The aim – to evaluate the incidence of cardiovascular and renal complications and its predictors in resistant hypertensive (RH) patients during the long-term follow-up.
Materials and methods. The frequency of cardiovascular and renal events was studied in 240 true resistant hypertensive patients. The duration of observation was 5.1±0.1 years. The comparison group consisted of 228 patients with controlled arterial hypertension (CAH) on a triple combination antihypertensive therapy. Cardiovascular endpoints included stroke/transient ischemic attack, myocardial infarction, cardiovascular death, myocardial revascularization, development of atrial fibrillation, hospitalization due to heart failure, and lower limb arterial disease. Kidney outcomes included dialysis or GFR decline by 40 % or greater. All the endpoints formed a composite primary endpoint. New cases of type 2 diabetes mellitus were also estimated.

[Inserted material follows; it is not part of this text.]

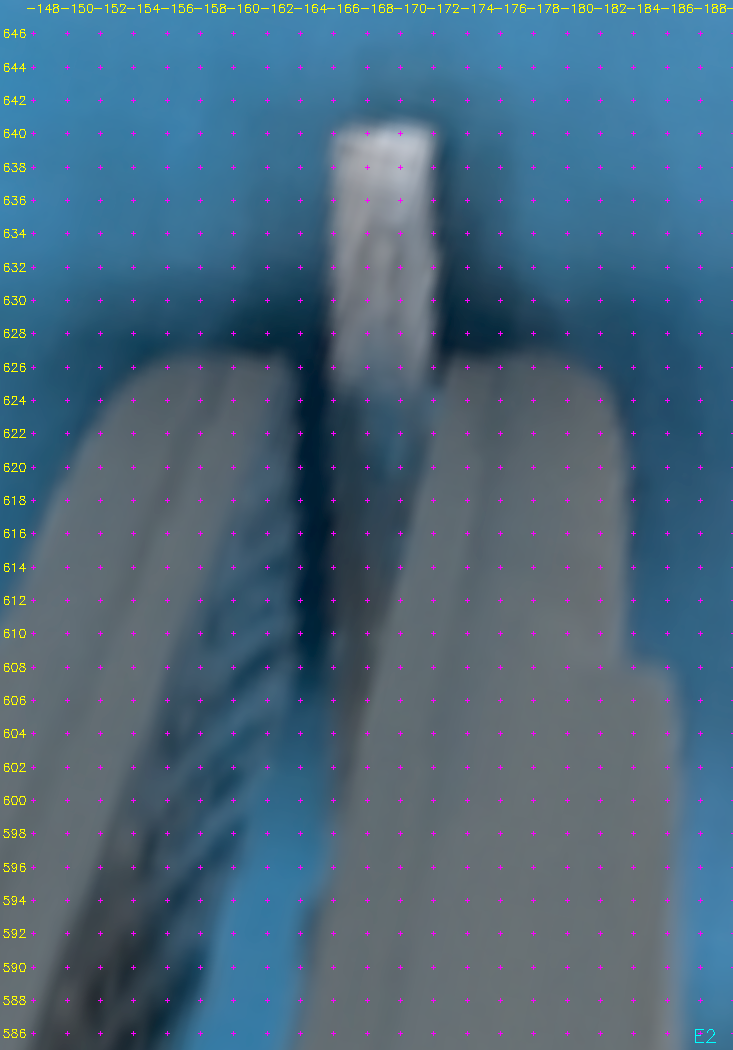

Results and discussion. The patients with resistant hypertension on multi-component antihypertensive therapy and significant reduction in arterial blood pressure (BP) levels (achievement of controlled office BP in 49.6 % of patients, office and ambulatory BP in 34.2 % of patients), maintained a higher risk of cardiovascular and renal events compared to patients with controlled arterial hypertension. It was found that the frequency of occurrence of the composite primary endpoint in resistant hypertensive patients was four times higher than in the group of patients with controlled hypertension – 30.0 % (72/240) versus 7.0 % (16/228) (p=0.001). The frequency of new cases of type 2 diabetes mellitus in patients with RH exceeded compared to CAH patients by 3.7 times (p=0.03).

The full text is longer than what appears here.